Research by Julian Wucherpfennig, Professor of International Affairs and Security, and co-authors suggests that sea crossings are not incentivised by search-and-rescue operations.
In a modelling study published this week in Scientific Reports, Hertie School Professor Julian Wucherpfennig and his co-authors test the assertion that search-and-rescue operations in the central Mediterranean lead to more crossing attempts and therefore more migrant deaths. Their findings contradict this claim, showing instead that “migration across the central Mediterranean Sea between 2011 and 2020 may have been driven by factors such as conflict or economic or environmental conditions, rather than search-and-rescue operations”.
To study Europe’s “most frequented and deadly irregular migration route”, Wucherpfennig and co-authors deployed an “innovative machine learning method in combination with causal inference”, using data on attempted crossings in the central Mediterranean between 2011 and 2020 to model changes in the numbers of crossing attempts, boats returned to Tunisia and Libya, and documented migrant deaths. This model was then used to perform simulations to test which factors best predicted changes in the number of crossing attempts.

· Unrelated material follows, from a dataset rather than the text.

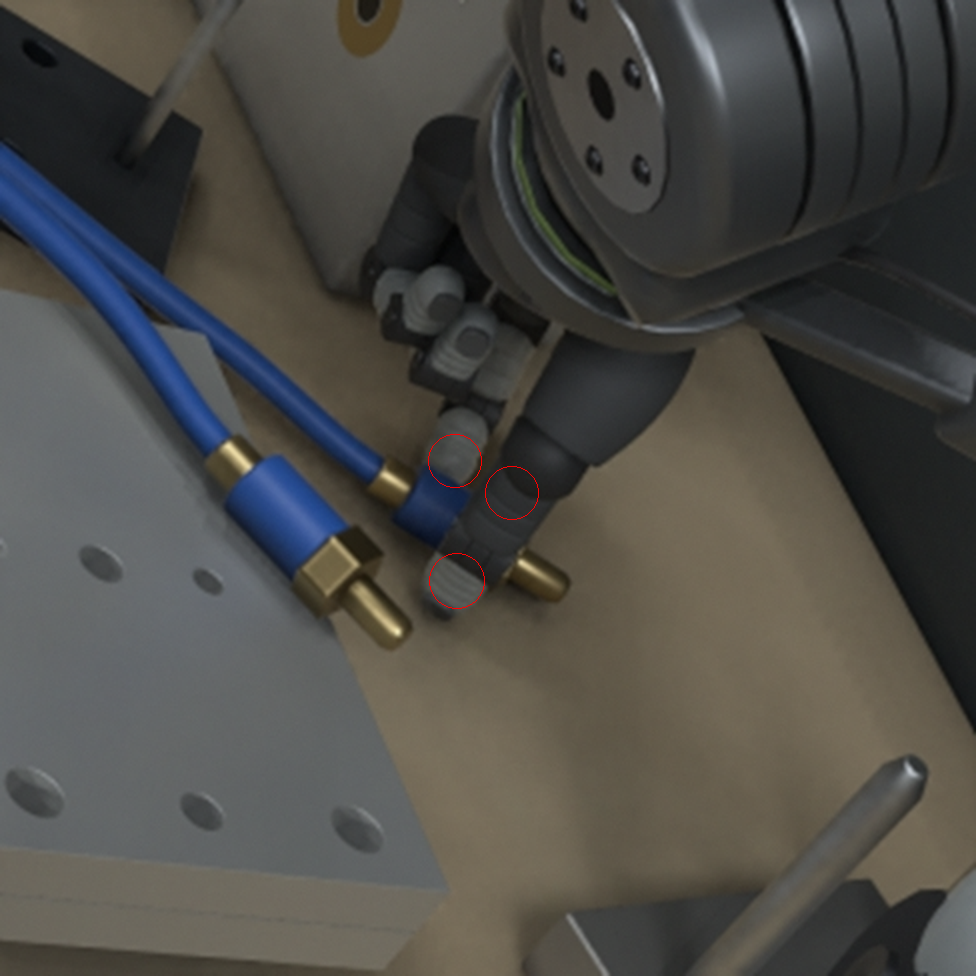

Changes in the number of migrant crossings are better explained by other factors
The authors examined three periods in central Mediterranean migration between 2011 and 2020, respectively characterised by (1) state-led search-and-rescue operations, (2) privately led search-and-rescue operations, and (3) pushbacks by the Libyan Coast Guard. While neither state-led nor privately led search-and-rescue operations showed any influence on the number of crossing attempts, the Libyan Coast Guard’s involvement seemed to deter migration. However, this came “at the expense of well-documented human rights violations against prospective migrants” along the Libyan coast. In looking at other factors, the authors found that the frequency of sea crossings is better explained by “changes in conflict intensity, commodity prices and natural disasters, as well as weather conditions, currency exchanges and air traffic between North African and Middle Eastern countries and the EU”.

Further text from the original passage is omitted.